Dentro musica, battimani e scene isteriche. Fuori una calca di giovani, con le forze dell’ordine in stato di assedio a blindare l’ingresso. È il 27 aprile 1966 e non è un concerto dei Beatles, ma la prima esecuzione della Messa dei Giovani di Marcello Giombini: la celebre “messa beat”… E la Chiesa elettrizzata e anche sconvolta dagli esiti della costituzione Sacrosanctum Concilium che, ammettendo la lingua volgare nel rito, genera in alcuni una sorta di liberazione rispetto al passato, in altri una sensazione di profondo smarrimento. Questo fatto produce una terra di nessuno in cui diversi attori liturgico-musicali fanno la loro comparsa. E, naturalmente, gli uni contro gli altri… A 50 anni di distanza, quella “litigiosità” sulla musica nella liturgia non sembra venire a patti. Difficile trovare un argomento ecclesiastico su cui le discussioni siano più roventi.
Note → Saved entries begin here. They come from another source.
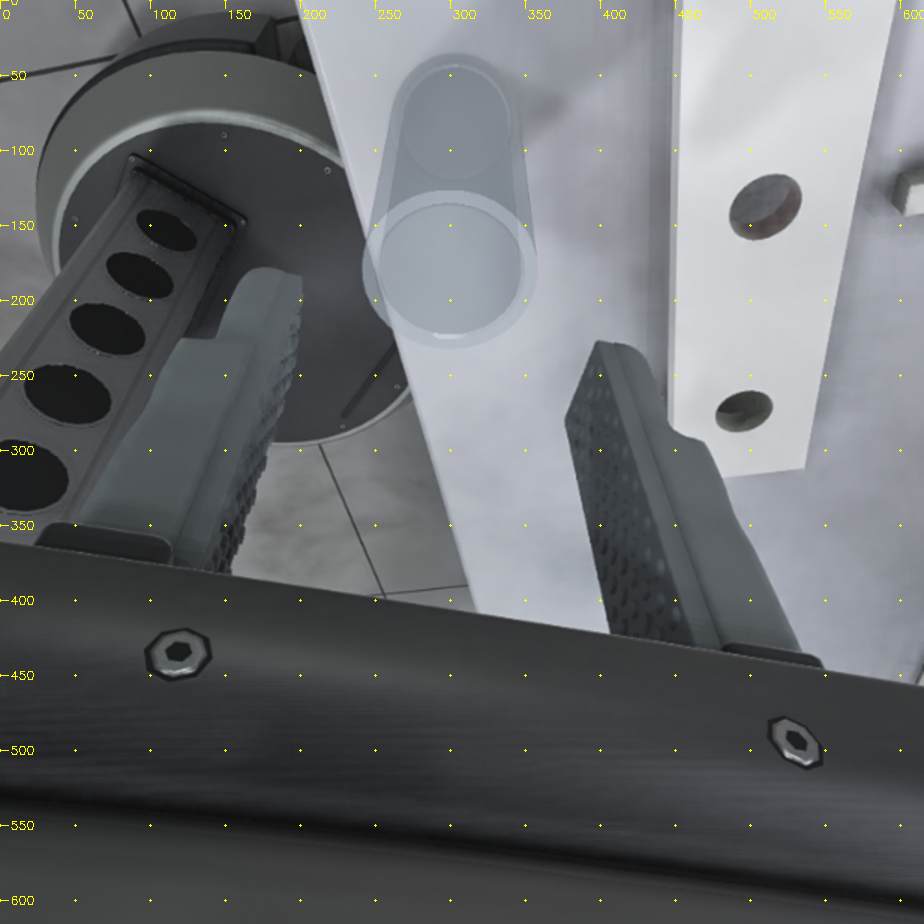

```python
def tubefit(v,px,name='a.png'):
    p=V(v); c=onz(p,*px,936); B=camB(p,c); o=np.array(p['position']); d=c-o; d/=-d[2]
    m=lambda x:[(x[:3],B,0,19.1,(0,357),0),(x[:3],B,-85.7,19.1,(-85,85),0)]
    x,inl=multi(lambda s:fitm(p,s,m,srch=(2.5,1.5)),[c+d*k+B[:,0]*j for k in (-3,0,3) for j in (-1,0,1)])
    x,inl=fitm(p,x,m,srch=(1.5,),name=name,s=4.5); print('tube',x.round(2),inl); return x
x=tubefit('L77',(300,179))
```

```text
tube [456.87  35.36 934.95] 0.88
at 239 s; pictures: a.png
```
Leggi l’intero articolo su Avvenire.

Aggiungo solo un veloce pensiero a margine. Probabilmente bisognava passare da lì e forse quegli esperimenti erano necessari: non mi sento di condannare e non mi straccio le vesti. In ogni caso, la questione odierna non è ciò che è stato. Il cammino che oggi deve essere decisamente intrapreso, è quello che conduce a mettere a tema la musica, e quindi il canto, come linguaggio della liturgia. Solo così sarà possibile superare la crisi della musica liturgica. E’ necessario far maturare quei punti di vista che, anche con scelte operative paradossalmente di segno opposto, riducono la musica liturgica a musica e canto nella liturgia o per la liturgia, dove le preposizioni dicono di due elementi pensati in modo estrinseco, che condividono unicamente la simultaneità dell’esecuzione, liturgica e musicale.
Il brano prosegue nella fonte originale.